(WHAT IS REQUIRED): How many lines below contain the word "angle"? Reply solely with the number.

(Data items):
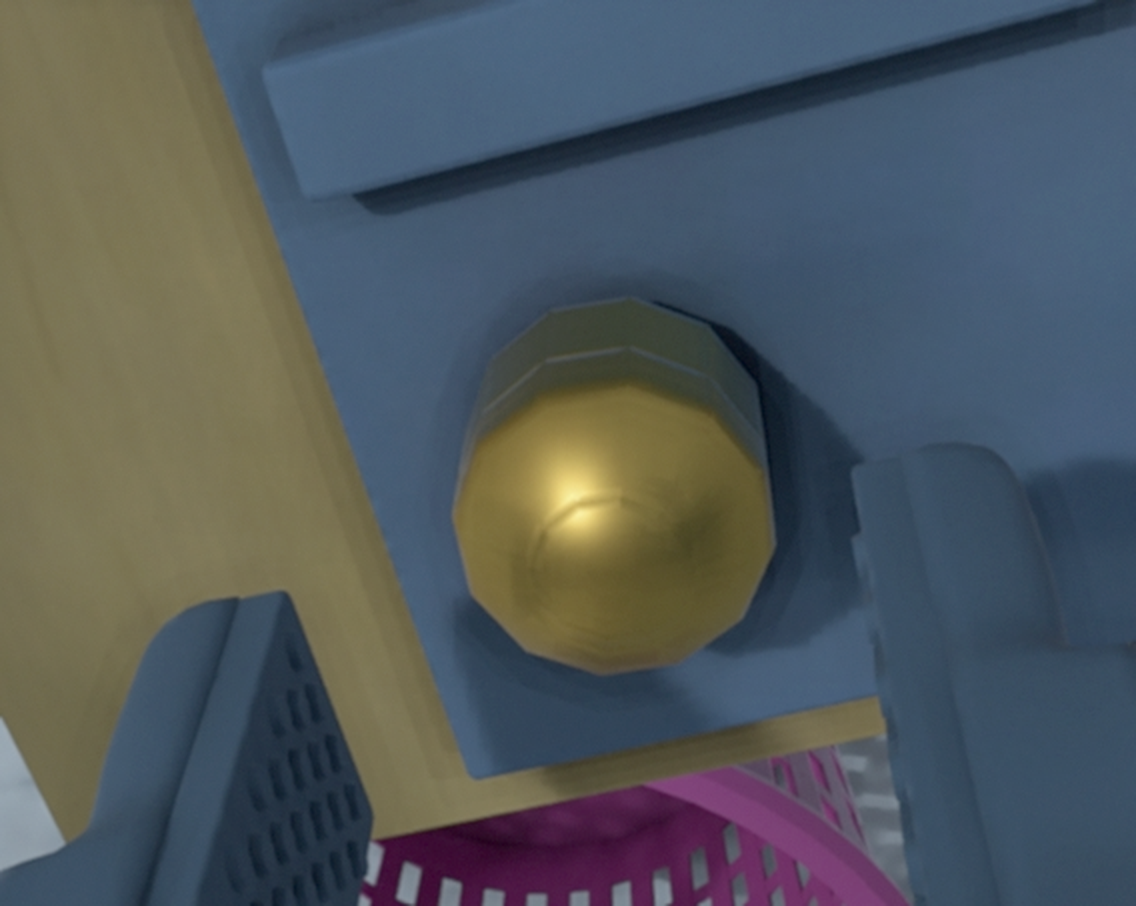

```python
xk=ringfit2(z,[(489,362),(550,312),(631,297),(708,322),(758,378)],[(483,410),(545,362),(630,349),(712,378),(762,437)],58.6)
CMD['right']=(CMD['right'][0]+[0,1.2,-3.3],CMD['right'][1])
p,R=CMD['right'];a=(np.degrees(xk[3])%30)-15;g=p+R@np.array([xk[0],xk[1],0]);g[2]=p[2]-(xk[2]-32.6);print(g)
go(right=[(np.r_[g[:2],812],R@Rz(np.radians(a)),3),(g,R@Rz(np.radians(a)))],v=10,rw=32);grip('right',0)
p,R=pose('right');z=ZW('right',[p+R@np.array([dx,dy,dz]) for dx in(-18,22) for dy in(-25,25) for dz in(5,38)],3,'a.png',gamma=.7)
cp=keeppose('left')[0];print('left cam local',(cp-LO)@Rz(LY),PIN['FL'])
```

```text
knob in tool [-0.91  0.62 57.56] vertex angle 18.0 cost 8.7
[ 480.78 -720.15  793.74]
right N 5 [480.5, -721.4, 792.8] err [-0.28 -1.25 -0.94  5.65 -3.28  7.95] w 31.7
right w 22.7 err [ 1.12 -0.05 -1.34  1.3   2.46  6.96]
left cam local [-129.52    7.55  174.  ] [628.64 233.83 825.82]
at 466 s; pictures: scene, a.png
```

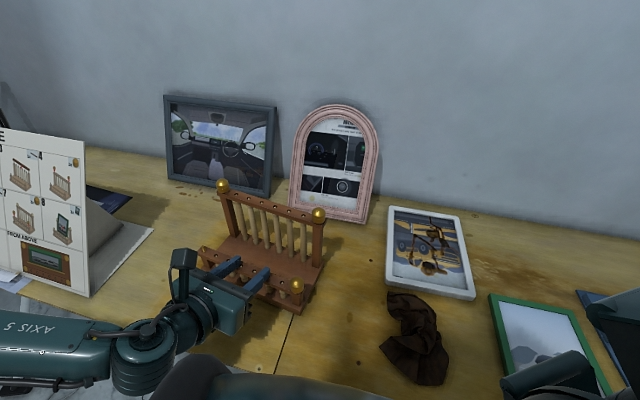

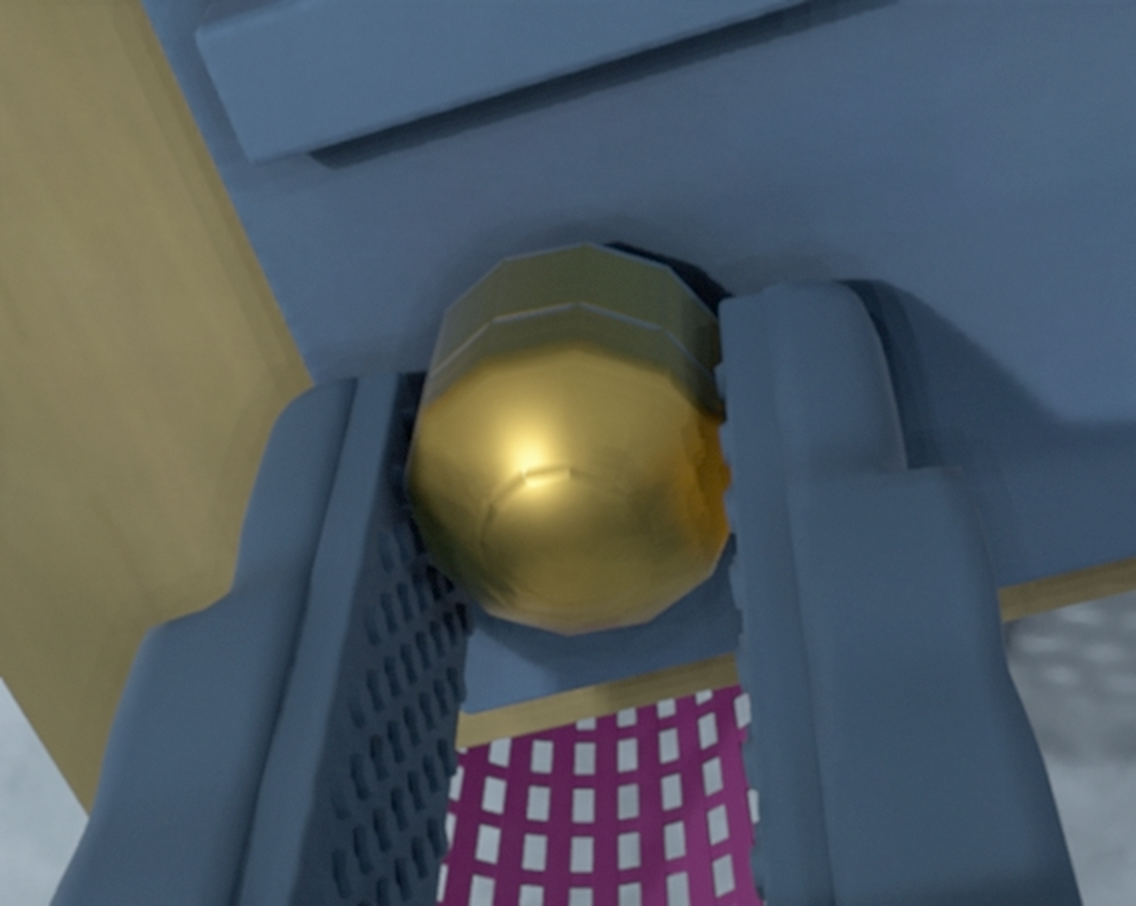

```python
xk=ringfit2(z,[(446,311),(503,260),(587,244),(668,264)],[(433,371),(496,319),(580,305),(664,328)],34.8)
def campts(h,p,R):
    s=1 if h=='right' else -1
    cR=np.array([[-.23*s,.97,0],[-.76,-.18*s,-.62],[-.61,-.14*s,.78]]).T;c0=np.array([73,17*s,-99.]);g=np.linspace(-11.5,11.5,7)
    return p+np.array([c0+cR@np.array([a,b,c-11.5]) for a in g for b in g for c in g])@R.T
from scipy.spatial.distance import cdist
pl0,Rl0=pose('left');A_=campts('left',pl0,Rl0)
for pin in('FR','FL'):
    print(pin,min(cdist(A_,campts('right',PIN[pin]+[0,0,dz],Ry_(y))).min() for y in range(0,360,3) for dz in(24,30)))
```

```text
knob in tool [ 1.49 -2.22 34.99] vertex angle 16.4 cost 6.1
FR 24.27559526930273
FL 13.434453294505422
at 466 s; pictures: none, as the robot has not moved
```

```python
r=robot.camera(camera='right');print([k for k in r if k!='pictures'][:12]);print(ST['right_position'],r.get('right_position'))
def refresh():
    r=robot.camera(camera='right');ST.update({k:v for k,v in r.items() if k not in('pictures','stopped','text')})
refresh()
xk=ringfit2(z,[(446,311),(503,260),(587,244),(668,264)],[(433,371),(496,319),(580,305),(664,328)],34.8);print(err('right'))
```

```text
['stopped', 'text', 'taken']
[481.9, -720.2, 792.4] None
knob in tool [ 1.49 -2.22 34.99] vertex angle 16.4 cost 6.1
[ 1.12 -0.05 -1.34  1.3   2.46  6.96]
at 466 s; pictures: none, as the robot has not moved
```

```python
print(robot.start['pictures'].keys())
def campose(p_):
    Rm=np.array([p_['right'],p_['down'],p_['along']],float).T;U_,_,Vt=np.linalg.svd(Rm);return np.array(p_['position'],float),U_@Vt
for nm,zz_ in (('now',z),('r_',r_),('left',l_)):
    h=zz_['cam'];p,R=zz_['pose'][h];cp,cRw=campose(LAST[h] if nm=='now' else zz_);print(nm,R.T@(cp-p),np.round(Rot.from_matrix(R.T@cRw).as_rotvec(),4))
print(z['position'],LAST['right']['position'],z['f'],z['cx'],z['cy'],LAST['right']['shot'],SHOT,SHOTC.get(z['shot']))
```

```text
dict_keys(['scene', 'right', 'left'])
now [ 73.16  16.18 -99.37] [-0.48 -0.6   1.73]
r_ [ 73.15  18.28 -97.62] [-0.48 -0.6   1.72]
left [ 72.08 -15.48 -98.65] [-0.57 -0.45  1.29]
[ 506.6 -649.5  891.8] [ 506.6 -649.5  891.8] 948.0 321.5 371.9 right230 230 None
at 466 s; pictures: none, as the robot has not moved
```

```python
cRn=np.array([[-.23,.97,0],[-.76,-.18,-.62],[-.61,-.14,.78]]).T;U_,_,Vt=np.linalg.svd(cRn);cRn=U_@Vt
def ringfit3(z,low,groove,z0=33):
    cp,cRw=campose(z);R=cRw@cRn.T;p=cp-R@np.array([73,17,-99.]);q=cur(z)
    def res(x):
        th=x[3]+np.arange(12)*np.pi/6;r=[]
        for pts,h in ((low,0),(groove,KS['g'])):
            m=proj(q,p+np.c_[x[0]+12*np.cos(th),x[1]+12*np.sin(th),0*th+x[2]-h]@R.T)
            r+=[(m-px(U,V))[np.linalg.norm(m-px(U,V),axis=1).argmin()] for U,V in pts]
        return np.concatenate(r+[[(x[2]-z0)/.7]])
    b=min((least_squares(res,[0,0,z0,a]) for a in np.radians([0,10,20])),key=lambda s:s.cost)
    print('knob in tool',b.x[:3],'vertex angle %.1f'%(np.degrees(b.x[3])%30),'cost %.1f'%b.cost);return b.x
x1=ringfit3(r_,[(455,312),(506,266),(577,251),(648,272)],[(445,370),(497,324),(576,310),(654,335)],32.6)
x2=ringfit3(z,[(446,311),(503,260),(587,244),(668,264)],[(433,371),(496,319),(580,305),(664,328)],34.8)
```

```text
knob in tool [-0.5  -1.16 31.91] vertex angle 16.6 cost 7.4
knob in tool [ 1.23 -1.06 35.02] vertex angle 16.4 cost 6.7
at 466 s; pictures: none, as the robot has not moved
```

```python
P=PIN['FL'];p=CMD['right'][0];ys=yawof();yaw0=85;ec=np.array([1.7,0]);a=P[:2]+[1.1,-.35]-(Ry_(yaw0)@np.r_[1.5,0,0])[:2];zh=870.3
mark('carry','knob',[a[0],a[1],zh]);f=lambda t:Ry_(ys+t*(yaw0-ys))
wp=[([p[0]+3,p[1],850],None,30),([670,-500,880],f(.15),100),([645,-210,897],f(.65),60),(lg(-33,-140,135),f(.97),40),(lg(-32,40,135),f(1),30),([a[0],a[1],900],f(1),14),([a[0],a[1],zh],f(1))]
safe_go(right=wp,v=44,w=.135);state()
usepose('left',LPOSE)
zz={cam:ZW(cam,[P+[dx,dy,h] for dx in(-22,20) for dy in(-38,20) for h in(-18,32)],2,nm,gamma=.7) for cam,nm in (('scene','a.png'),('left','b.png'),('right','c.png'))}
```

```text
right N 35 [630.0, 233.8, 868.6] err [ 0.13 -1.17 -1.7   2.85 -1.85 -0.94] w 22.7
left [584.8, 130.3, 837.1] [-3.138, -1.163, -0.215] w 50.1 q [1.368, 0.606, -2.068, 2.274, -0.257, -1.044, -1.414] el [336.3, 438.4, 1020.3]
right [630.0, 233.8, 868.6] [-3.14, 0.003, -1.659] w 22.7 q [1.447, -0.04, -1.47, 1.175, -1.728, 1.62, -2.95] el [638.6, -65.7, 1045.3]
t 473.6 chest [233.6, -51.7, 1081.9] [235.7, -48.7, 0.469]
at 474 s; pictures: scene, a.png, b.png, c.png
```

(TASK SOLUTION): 6